アンチが大量発生する品川ヒロシの脚本・監督作品。(2010)
おすすめ度★★★★

あらすじ

コンビ結成10年目を迎える売れない漫才コンビでボケとネタ作りを担当する飛夫(佐藤隆太)は、相方から解散を告げられる。ヤケ酒を飲みトラブルに巻き込まれ留置場に入った彼は、そこで不良の龍平(上地雄輔)に出会う。龍平と少しずつ会話する中で、彼のツッコミの才能に気付いた飛夫がコンビ結成を申し込むと、意外にも龍平は承諾する。

シネマトゥデイより

正直、観る前は「典型的B級邦画だろなー」と軽い気持ちで観始めました。でも、予想を超えて面白かったです。

佐藤隆太、上地雄輔の主演組が芸人でないため、他の出演者も役者をあててるんだろうと思ったら、脇を固める役の大半に芸人が投入されていてちょっとびっくり。

そんでみんな意外に演技が上手くて二度びっくり。芸人が集まるバラエティ番組で、たまに内輪臭が鼻についてウンザリするのがありますが、そういう感じがしないのも良かったです。

借金取り立て屋の宮川大輔のチンピラ感と、理不尽な無茶トークがハマり過ぎ。

この役、他に合う人が浮かばないわ。おしるこトークで相手の乗っかりを強要する勝手さとか、自分ウケして笑いが止まらないウザさとか、上手いわー。

ロバート秋山がコスプレオタクを演じてるんですが、豚の背脂なみにこってりしたキモチワルさ。

顔がぬらぬらテカってるわ理屈っぽいセリフを延々と喋るわ、「なりきり系」の自身の持ちネタの強みを活かした、メンドくさいキャラが立ってます。

漫才中だけじゃなく会話が全体的にボケツッコミのノリだったり、こっちがツッコミたくなるところが満載でおかしい。佐藤隆太と上地雄輔の漫才ネタは好みが分かれると思いますが、私は好きだったな。

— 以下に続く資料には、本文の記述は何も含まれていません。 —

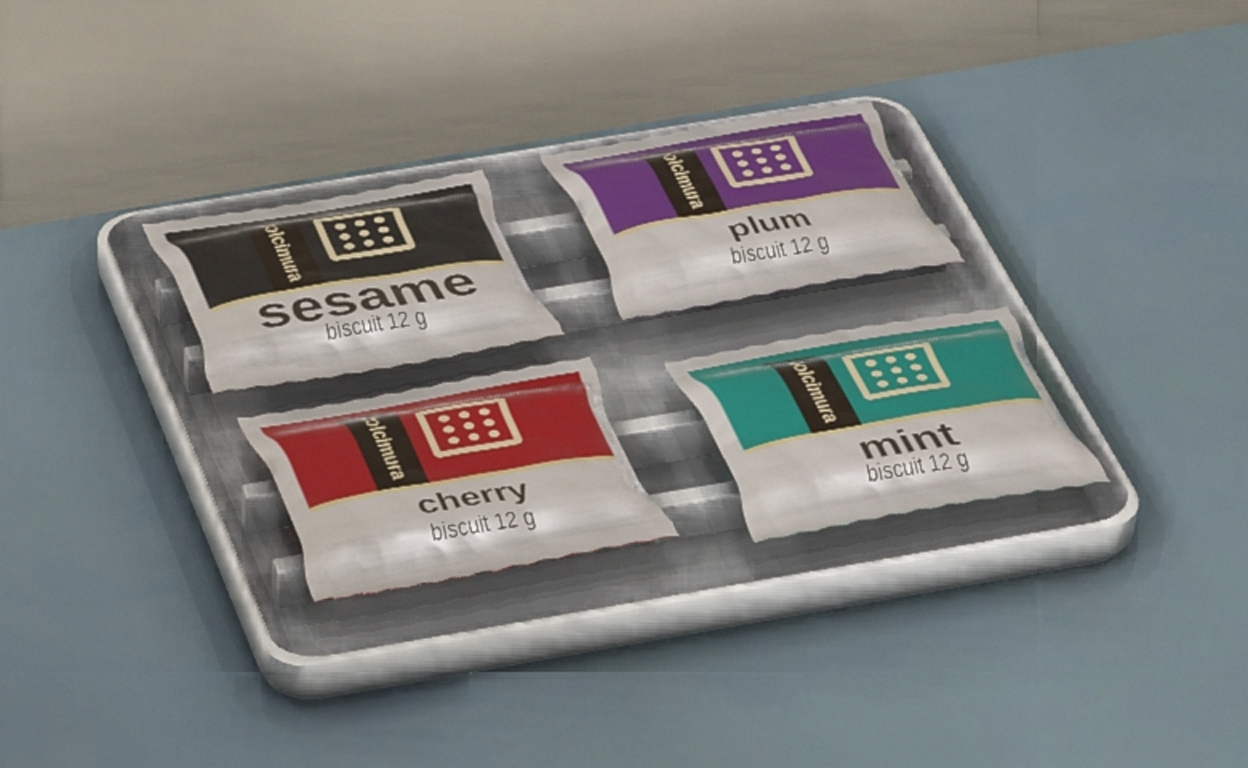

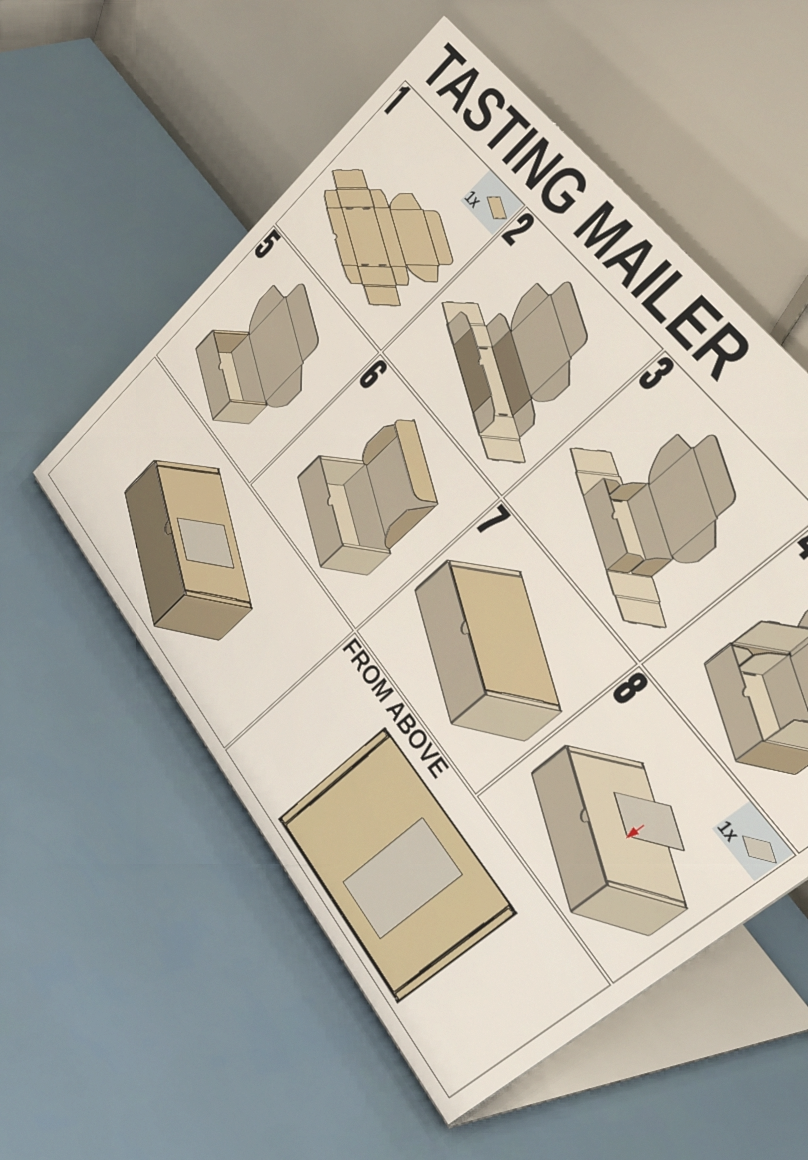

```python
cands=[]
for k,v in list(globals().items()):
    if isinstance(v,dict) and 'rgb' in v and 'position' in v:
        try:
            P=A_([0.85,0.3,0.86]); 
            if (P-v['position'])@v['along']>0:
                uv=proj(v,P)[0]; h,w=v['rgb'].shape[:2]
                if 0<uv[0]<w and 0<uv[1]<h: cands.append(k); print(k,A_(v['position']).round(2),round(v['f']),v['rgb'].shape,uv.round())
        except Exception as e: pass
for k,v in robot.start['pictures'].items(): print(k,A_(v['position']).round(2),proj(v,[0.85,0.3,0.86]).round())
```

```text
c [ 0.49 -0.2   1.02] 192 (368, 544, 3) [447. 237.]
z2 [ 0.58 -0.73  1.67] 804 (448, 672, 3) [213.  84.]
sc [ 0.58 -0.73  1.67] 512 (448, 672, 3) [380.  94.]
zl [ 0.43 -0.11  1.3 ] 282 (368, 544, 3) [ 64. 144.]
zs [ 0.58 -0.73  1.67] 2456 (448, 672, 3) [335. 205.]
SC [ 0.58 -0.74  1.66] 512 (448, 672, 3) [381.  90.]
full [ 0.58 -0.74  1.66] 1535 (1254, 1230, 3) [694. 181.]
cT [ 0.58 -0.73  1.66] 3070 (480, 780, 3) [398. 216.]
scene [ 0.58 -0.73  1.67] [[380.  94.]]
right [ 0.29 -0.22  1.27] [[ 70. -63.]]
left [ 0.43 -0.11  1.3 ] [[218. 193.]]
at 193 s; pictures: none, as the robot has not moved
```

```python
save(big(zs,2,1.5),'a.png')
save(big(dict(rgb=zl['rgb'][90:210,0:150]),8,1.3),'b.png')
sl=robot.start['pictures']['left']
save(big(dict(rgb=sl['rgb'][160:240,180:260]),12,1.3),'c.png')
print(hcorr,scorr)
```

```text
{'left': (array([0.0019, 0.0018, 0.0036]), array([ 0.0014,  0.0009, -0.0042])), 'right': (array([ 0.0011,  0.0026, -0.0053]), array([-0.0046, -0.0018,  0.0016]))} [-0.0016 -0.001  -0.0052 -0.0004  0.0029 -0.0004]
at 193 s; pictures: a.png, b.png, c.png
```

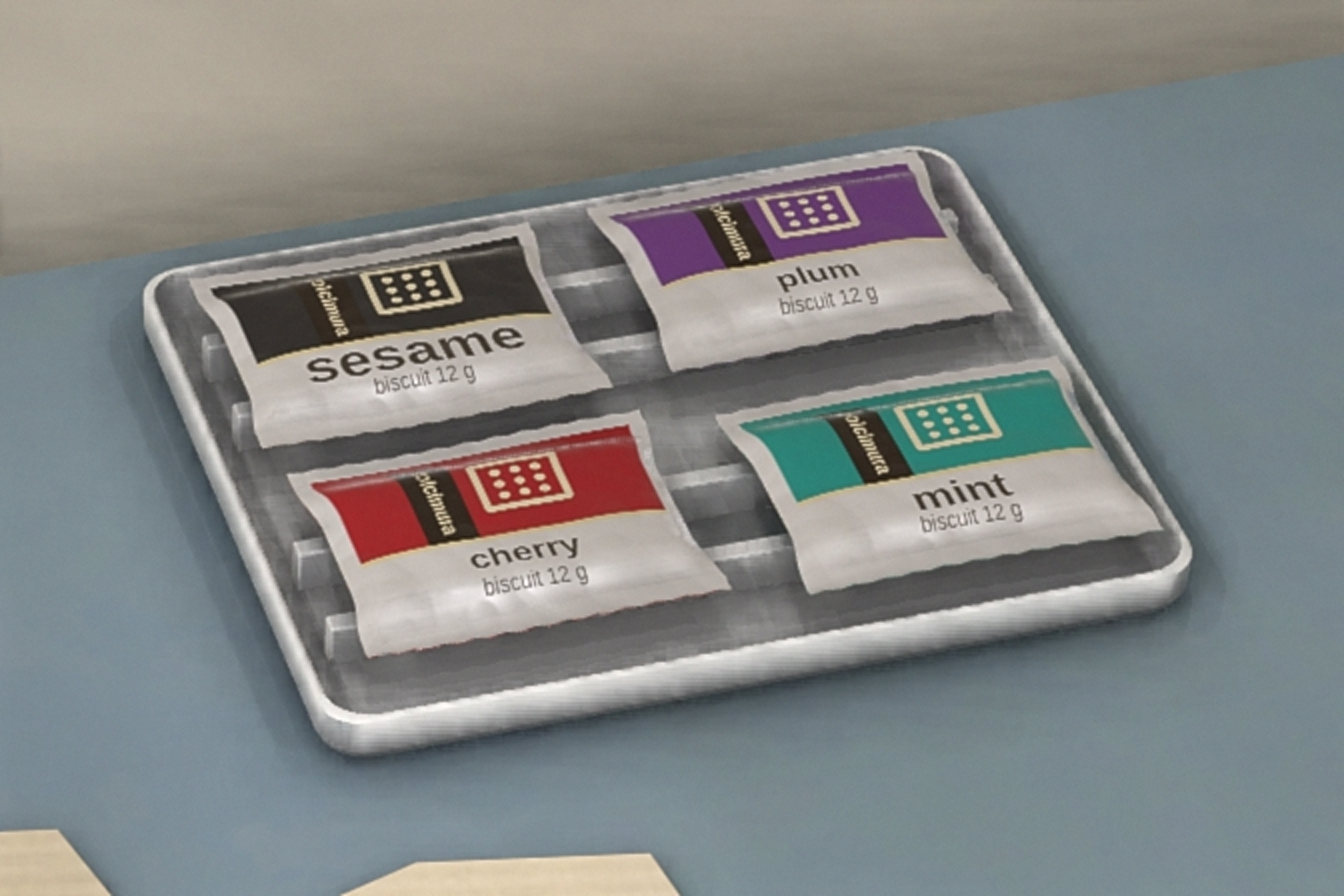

それで、芸人の演技は上手かったんだけど、逆にいうと佐藤隆太と上地雄輔コンビの漫才もそんなに違和感なくて。失礼かもしれないけど、ネタさえあれば芸人じゃなくてもできるんじゃないのって感じちゃったんですよ。

これ脚本・監督が品川ヒロシで彼自身が芸人なので、「芸人じゃなくてもいいんじゃ?」と思われるのは心外なのか、俳優二人の漫才が成功してることが監督としては嬉しいのか、どっちなんでしょうね。

いずれにしても芸人の世界でいうと、面白いネタを自分で作れるかどうかが差別化を図れる唯一の要因になるんじゃないでしょうか。漫才作家や構成作家が作ったネタを演じるだけなら、芸人じゃなくてもできちゃうよ、ってことですから。

で、全般的にはテンポとノリ良く進んで面白いんですが、残念なのはワル集団のからみと仇討ち系のストーリーのチープさ。

不良中学生じゃあるまいし、街で会うたび殴り合いのケンカとか、無理があるでしょ。

新井浩文のワルグループも半グレほどの凶悪さはなくて、申し訳程度にナイフが登場するけど、ほとんどがただの殴り合いで何したいのか不明。

なんでそんなに上地雄輔に絡んでくるのかよくわからないです。単にケンカのアクションシーンを入れたいだけとしか思えません。

でも主人公二人だけでなく、それ以外の出演者の掛け合いのトークも面白いので、おすすめ4つで。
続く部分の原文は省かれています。